In 1988, the China Classification Society joined the International Association of Classification Societies (IACS) as full member. On the same year, the Suez Canal Authority put CCS-certified ships in its whitelist of vessels exempted from inspection.

In 1994 CCS was awarded the quality system qualification certificate by the International Classification Society, giving international parity to its classification services. In the same year, CCS classification was included in the London & International Insurance Brokers Association list of accepted classes, allowing ships classified by CCS the same preferential insurance treatments as the other top classification societies.

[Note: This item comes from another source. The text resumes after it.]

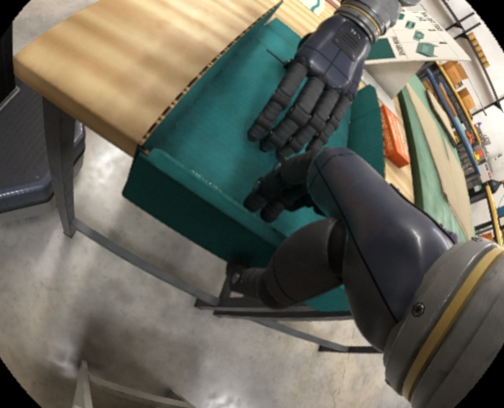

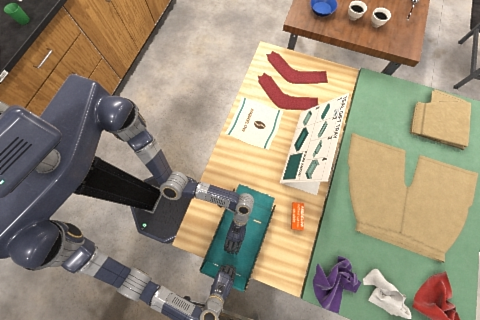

In 1998, as part of a large reform of China's water transport management system (which created the CMSA) and the implementation of the "Separation of agencies and social organizations" policy, the CCS was disestablished as a bureau and incorporated as a state-owned non-profit corporation. It became the only authorized national ship classification entity, under the supervision of the CMSA Ship Inspection Bureau.

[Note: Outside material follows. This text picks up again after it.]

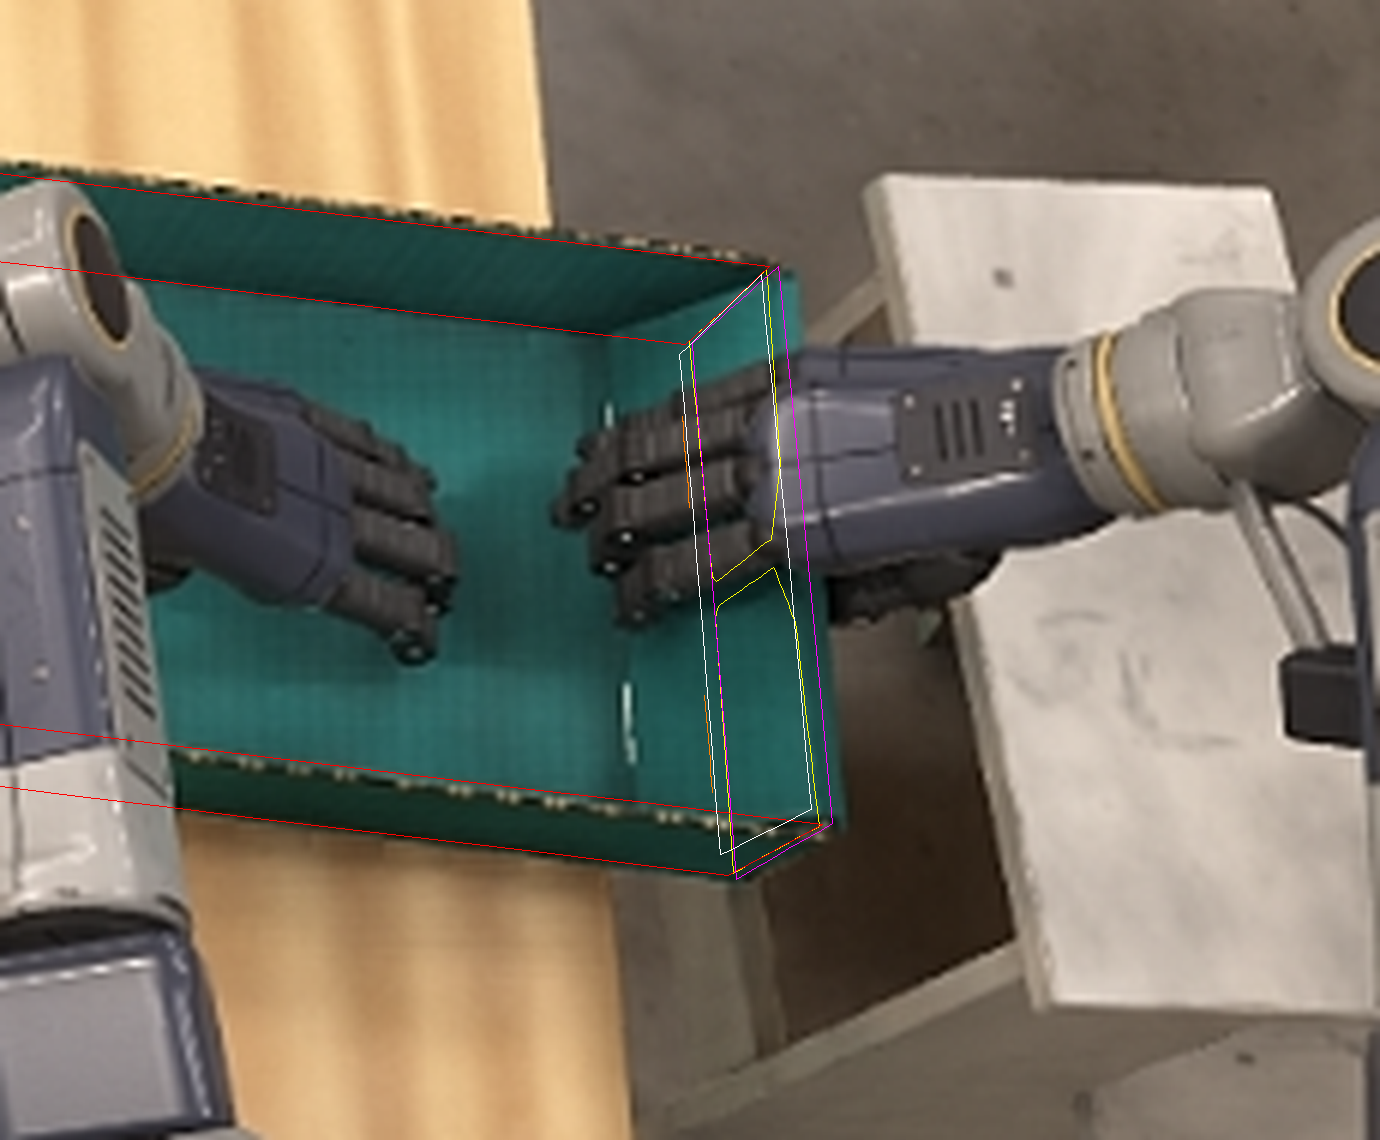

With China's exploding presence in international shipping, the CCS started to expand abroad, opening overseas bureaus in many countries. This expansion continues today. In November 2009, it established the CCS London Maritime Centre, covering European business. On 10 February 2025, CCS opened an office in Doha.

By 2016, the CCS had reached 100 million tonnes of certified gross tonnage in 2016, and in early 2024 it reached 200Mt of certified gross tonnage. As of September 2024, CCS had surveyed over 36,000 ships totaling 203 million GT.

==Organization==

CCS operates directly and through its subsidiaries, CCS Certification and CCS Industrial, and carry out rules research at its research subsidiaries, the CCS Shanghai Rules & Research Institute, the CCS Wuhan Rules & Research Institute, and the Offshore Engineering Technology Center.

As of 2025, CCS had over 120 branches and offices, and 5,500 employees. The Society main domestic branches are in Dalian, Qinhuangdao, Tianjin, Qingdao, Jiangsu, Shanghai, Zhejiang, Fuzhou, Guangzhou, Hainan, Chongqing, Wuhan, and Hong Kong., with 60 subordinate main offices. It also has five plan approval centers at Shanghai, Wuhan, Jiangsu, Dalian, and Guangzhou.

CCS has also established international branch bureaus in Pusan, Dubai, Osaka, Singapore, New York, London, Hamburg, Athens, and Cape Town, which supervise 31 subordinate offices and inspection stations.

== Operations ==
The scope of operations of the CCS includes:

1. Formulating and updating the classification norms and technical standards for ships and offshore facilities;
2. carrying out the classification inspection, verification inspection, and certificates inspection of ships, offshore facilities, containers, and related industrial products. Issue the corresponding certificates;
3. representing any commissioning PRC government agencies (mostly the MSA) in technical matters of ship construction, design, and inspection at the IACS and the International Maritime Organization (IMO);
4. carrying out statutory inspections when authorized by flag authorities. (Note: these include the Flag State obligations mandated by a variety of international treaties, such as the SOLAS, Load Lines, MARPOL, and MLC conventions) By the end of September 2024, CCS had been authorized as a "recognized organization" (RO) by 62 flag states or regions to survey the ships and offshore installations flying their flag;
5. certifying the Safety management system (SMS) of ships and of shipping companies, according to the IMO's ISM Code and ISPS Code;
6. carrying out neutral inspection and certification surveys (公正检验) when entrusted by third parties;
7. providing plan approval services to shipbuilders;
8. conducting research and testing on safety technologies and classification standards;
9. certifying the quality assurance system standards according to ISO 9000;
10. providing technical advice and technical services for the safe operation and environmental standards of ships and maritime facilities. CCS issues rules and guidelines (over 70 published in 2024 alone), technical services, and risk assessment services;
11. publishing ship inspection and survey records and certificates.